A third hunt-for-Osama-bin-Laden film, possibly from Steven Spielberg? On top of John Stockwell‘s Code Name: Geronimo, a hunt-for-bin-Laden film that the Weinstein Co. may release sometime this fall, and Kathryn Bigelow and Mark Boal‘s Zero Dark Thirty, a highly anticipated film about the same topic that Sony is opening on 12.19? Two is a stretch — three is ridiculous.
Here’s a good riff about Shia LeBeouf’s bootlegging character, Jack, in John Hillcoat‘s Lawless, written by New Yorker critic Anthony Lane: “LeBeouf has the expression of a panicking puppy and a name like an Islamic steak house…but he gives Hillcoat’s film a pulse and a purpose that it sorely needs.
“Jack is the runt of the litter who longs to be top dog and the sheen of desperation on Labeouf’s face, as he hares off in a truck with a cargo of alcohol or poses for a photograph like a proper outlaw, tells us everything about the cravings of a small-time crooks.”
The only way I’ll be paying attention to the goings-on in Tampa this week is if somebody blurts out a gaffe of some kind. It’ll show up on Twitter and we’ll all take it from there. I tried to watch some pre-convention discussions with Andrea Mitchell this morning and I realized right away that I can’t do this. It’s pollution. It’s gas.
Oh, and by the way: here’s what RNC Chairman Reince Priebus had to say about this morning’s dustup with Chris Matthews. What an unctuous little worm, this guy…smoke-blowing scumbag.
Tomorrow Lars Von Trier‘s Nymphomaniac, “a wild and poetic story of a woman’s erotic journey from birth to the age of 50,” will begin filming in Nordrhein-Westfalen, Germany (northeast of Dusseldorf). This means that costar Shia LeBeouf, who has said he’ll be performing real-deal sex scenes with star Charlotte Gainsbourg (or perhaps with someone or something else), is now in Germany and almost certainly going through a little pre-performance anxiety as he paces back and forth in his hotel room. Who wouldn’t be?
The thing to remember is to not repeat the Cillian Murphy full-frontal experience in 28 Days Later, and that means following the golden rule, to wit: between bouts of athletic engagement, always maintain a state of maximum tumescence in repose. In other words an unclothed actor, as Sid Krassman put it in Terry Southern‘s “Blue Movie,” needs “a little heft” to start with before getting down and going to town.

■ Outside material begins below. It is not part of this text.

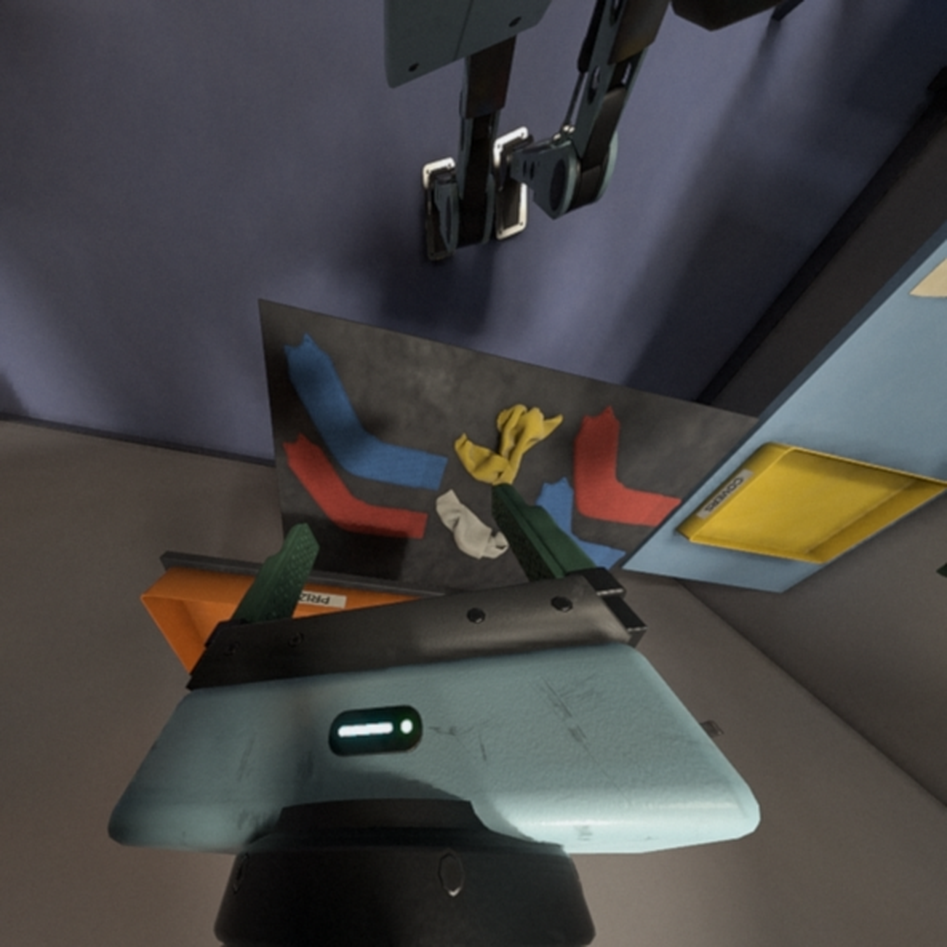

To not have that could be deeply embarassing and perhaps even career-wounding.
A Trust Nordisk press release announced today that Nymphomaniac, which costars Jamie Bell, Connie Nielsen, Mia Goth, Jens Albinus, Severin von Hoensbroech, Peter Gilberg Cotton, Nicolas Bro, Tabea Tarbiat, Janine Romanowski, Jesper Christensen, Tania Carlin, Felicity Gilbert and Shanti Roney, is scheduled to last 11 weeks, mostly in Nordrhein-Westfalen, Germany and for a shorter period in Flanders, Belgium. Pic is expected to be released in 2013.

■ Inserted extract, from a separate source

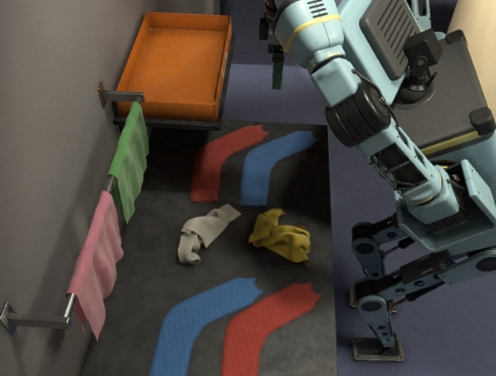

I don’t know anything, but I wouldn’t mind the idea of Walter Salles‘ On The Road playing Telluride…if it happens. I was genuinely levitating after catching it in Cannes. And even if Robert Lorenz and Clint Eastwood‘s Trouble With The Curve is “not a festival film,” as a colleague feels, I’d still like to see it there.
I think we’ve said all that needs to be said about the other alleged inclusions: Argo, Frances Ha, Ginger & Rosa, The Hunt (a cloddish and infuriating film about an innocent divorced man accused of child molestation by small-town morons and fair-weather friends), Hyde Park on Hudson, Passion, Rust and Bone and possibly The Sapphires.
There will be festival tributes for Mads Mikkelsen and Marion Cotillard.
I for one am very sorry to hear that Terrence Wackadoodle‘s To The Wonder is not Telluride-bound. A meandering romantic triangle movie with metaphorical applications to the ’08 financial crisis (according to Venice Film Festival honcho Alberto Barbera) sounds like a moody mescaline trip, but almost certainly like the kind of film that would find some sort of sympathetic reception in Telluride (on top of the already scheduled Venice and Toronto festivals). How fruit-loopy could it be?
Less than 72 hours remain until my departure for the Telluride Film Festival, which will immediately be followed by a New York pit-stop and then the Toronto Film Festival. I always go through the same routine at this stage. I make a list of things that need to be done, and I get around to some but others get elbowed aside by column writings. And then five or seven other things arise the day before departure and that grim, clenched head-swirl thing kicks in. Pre-departure screenings: a new DCP of Vertigo, Rian Johnson‘s Looper, two Mads Mikkelsen films (The Hunt, A Royal Affair).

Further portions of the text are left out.